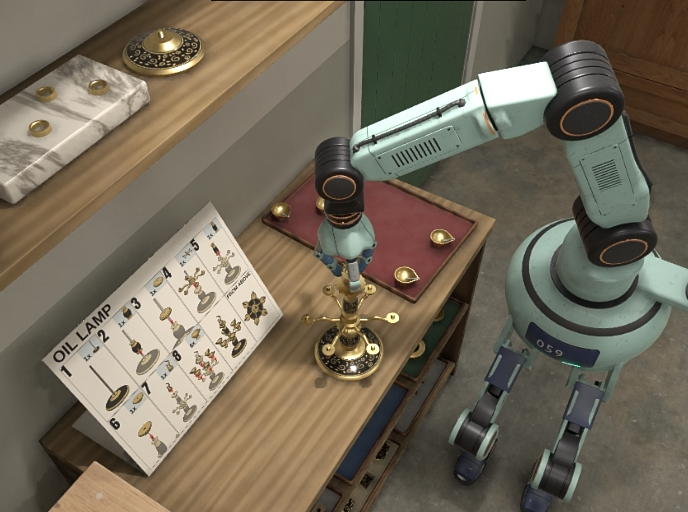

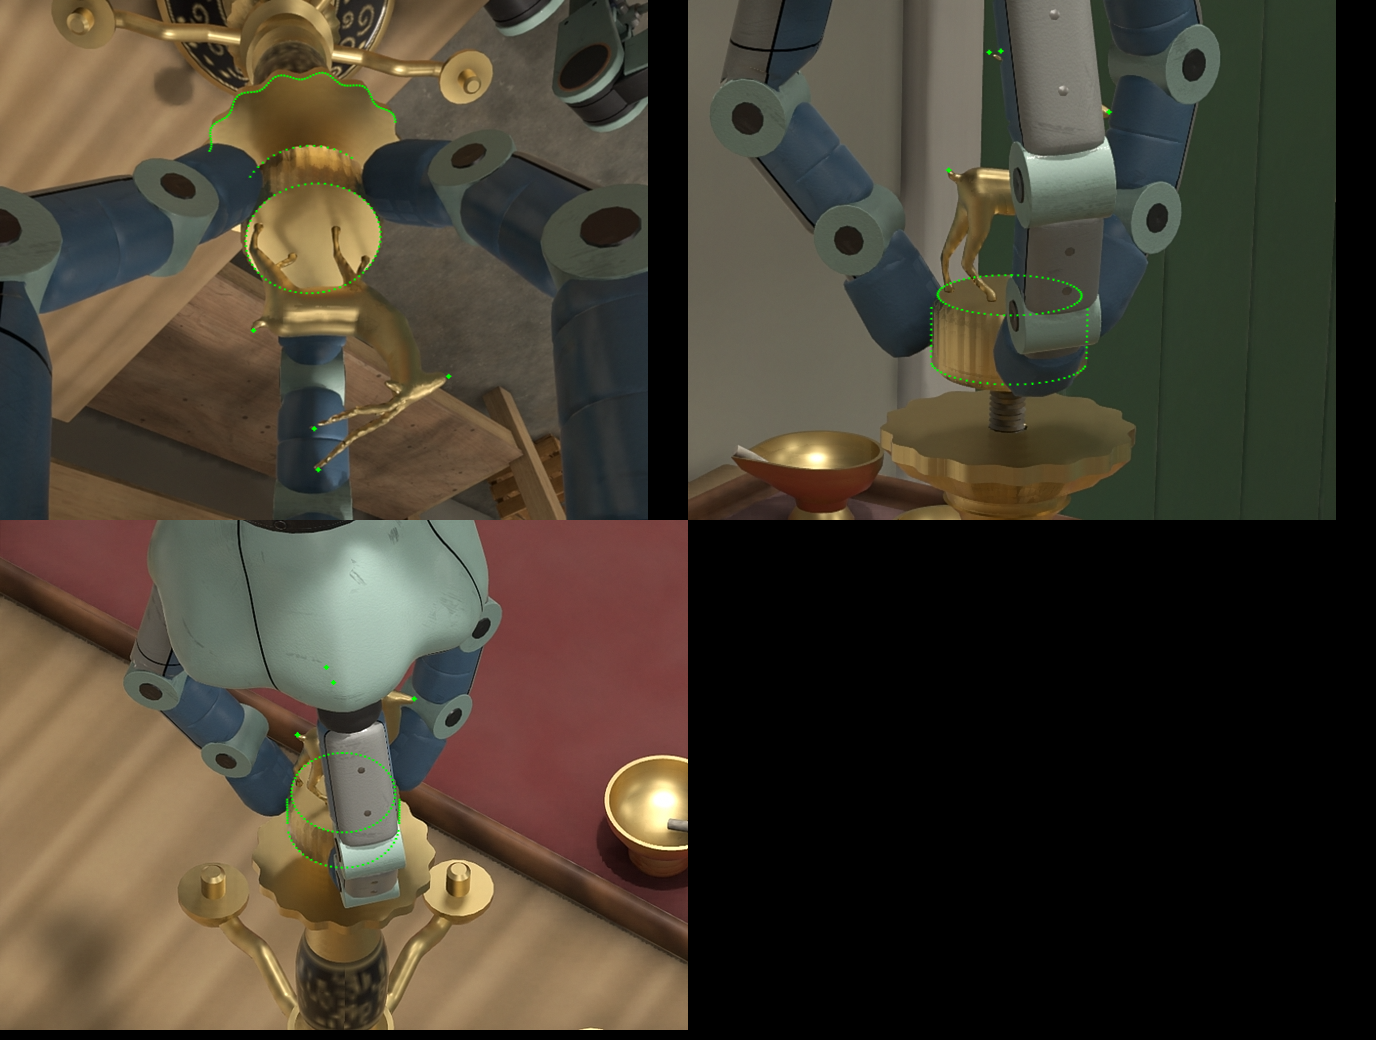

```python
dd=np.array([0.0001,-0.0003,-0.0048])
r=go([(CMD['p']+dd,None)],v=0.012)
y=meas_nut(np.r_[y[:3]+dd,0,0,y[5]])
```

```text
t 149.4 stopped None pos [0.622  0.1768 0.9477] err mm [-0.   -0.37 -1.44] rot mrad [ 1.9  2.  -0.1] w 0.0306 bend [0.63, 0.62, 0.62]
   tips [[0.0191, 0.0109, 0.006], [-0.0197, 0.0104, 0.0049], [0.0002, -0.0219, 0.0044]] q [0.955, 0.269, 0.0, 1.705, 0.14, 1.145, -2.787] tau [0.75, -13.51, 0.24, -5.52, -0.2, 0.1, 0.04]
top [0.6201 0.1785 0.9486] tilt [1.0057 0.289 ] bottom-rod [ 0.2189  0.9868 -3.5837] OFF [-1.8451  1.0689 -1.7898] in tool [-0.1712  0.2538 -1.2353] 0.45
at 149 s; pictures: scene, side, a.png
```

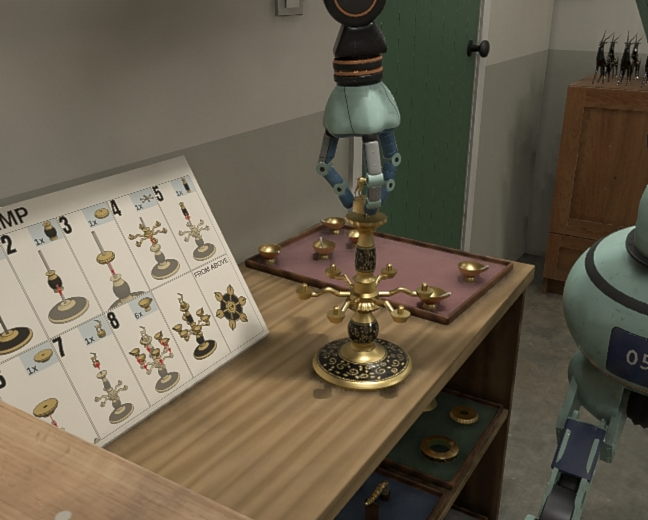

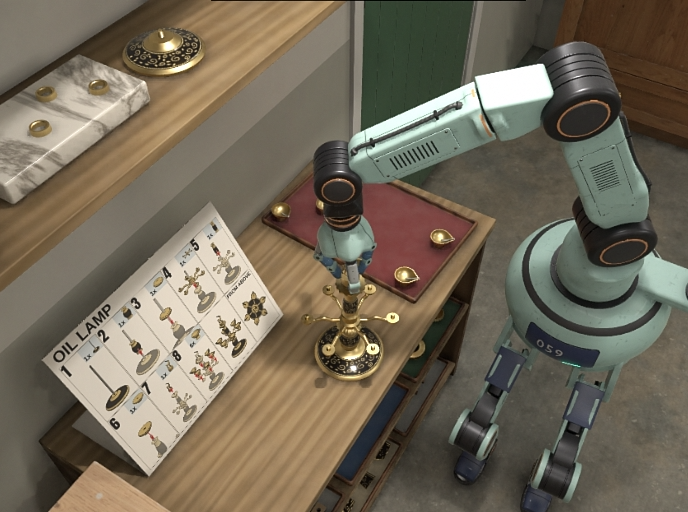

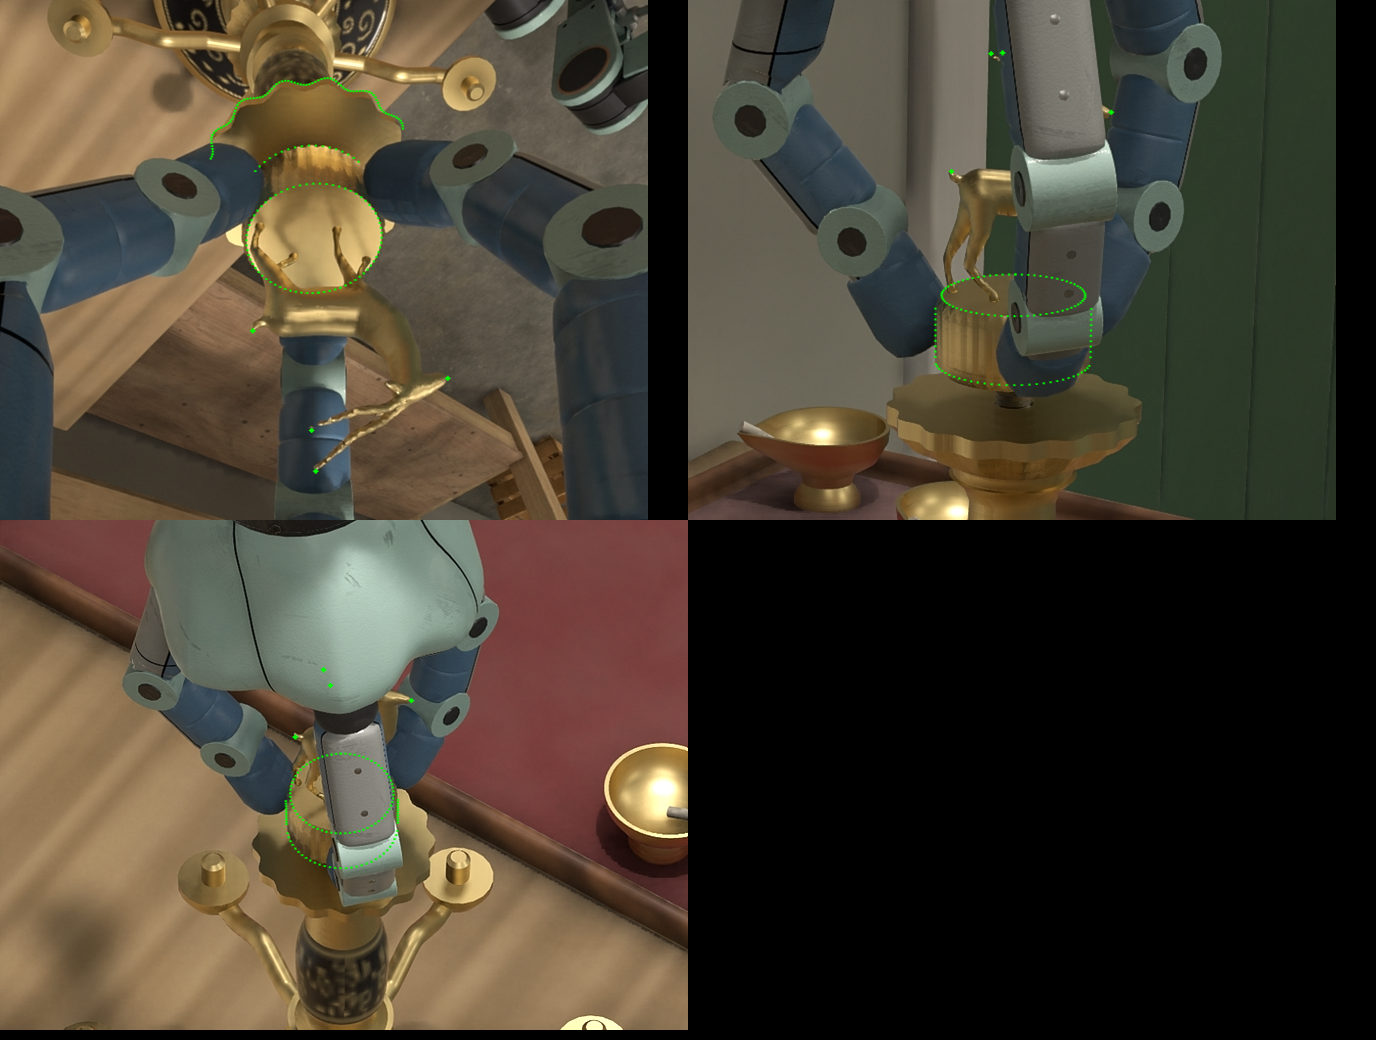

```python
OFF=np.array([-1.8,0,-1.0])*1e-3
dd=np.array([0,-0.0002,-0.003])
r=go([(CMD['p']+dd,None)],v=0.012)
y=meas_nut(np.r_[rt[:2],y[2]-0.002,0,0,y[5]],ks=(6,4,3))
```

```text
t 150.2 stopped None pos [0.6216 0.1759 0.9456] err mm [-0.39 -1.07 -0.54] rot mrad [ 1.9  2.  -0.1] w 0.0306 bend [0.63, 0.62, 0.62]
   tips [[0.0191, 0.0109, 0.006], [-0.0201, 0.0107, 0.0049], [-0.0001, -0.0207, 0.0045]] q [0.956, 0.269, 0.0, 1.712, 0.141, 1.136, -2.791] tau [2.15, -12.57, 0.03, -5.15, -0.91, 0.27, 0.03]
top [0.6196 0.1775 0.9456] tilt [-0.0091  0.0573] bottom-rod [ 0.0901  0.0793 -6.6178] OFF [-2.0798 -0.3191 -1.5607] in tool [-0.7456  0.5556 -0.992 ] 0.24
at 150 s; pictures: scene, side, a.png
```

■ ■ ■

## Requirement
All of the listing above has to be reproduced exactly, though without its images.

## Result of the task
```python
dd=np.array([0.0001,-0.0003,-0.0048])
r=go([(CMD['p']+dd,None)],v=0.012)
y=meas_nut(np.r_[y[:3]+dd,0,0,y[5]])
```

```text
t 149.4 stopped None pos [0.622  0.1768 0.9477] err mm [-0.   -0.37 -1.44] rot mrad [ 1.9  2.  -0.1] w 0.0306 bend [0.63, 0.62, 0.62]
   tips [[0.0191, 0.0109, 0.006], [-0.0197, 0.0104, 0.0049], [0.0002, -0.0219, 0.0044]] q [0.955, 0.269, 0.0, 1.705, 0.14, 1.145, -2.787] tau [0.75, -13.51, 0.24, -5.52, -0.2, 0.1, 0.04]
top [0.6201 0.1785 0.9486] tilt [1.0057 0.289 ] bottom-rod [ 0.2189  0.9868 -3.5837] OFF [-1.8451  1.0689 -1.7898] in tool [-0.1712  0.2538 -1.2353] 0.45
at 149 s; pictures: scene, side, a.png
```




```python
OFF=np.array([-1.8,0,-1.0])*1e-3
dd=np.array([0,-0.0002,-0.003])
r=go([(CMD['p']+dd,None)],v=0.012)
y=meas_nut(np.r_[rt[:2],y[2]-0.002,0,0,y[5]],ks=(6,4,3))
```

```text
t 150.2 stopped None pos [0.6216 0.1759 0.9456] err mm [-0.39 -1.07 -0.54] rot mrad [ 1.9  2.  -0.1] w 0.0306 bend [0.63, 0.62, 0.62]
   tips [[0.0191, 0.0109, 0.006], [-0.0201, 0.0107, 0.0049], [-0.0001, -0.0207, 0.0045]] q [0.956, 0.269, 0.0, 1.712, 0.141, 1.136, -2.791] tau [2.15, -12.57, 0.03, -5.15, -0.91, 0.27, 0.03]
top [0.6196 0.1775 0.9456] tilt [-0.0091  0.0573] bottom-rod [ 0.0901  0.0793 -6.6178] OFF [-2.0798 -0.3191 -1.5607] in tool [-0.7456  0.5556 -0.992 ] 0.24
at 150 s; pictures: scene, side, a.png
```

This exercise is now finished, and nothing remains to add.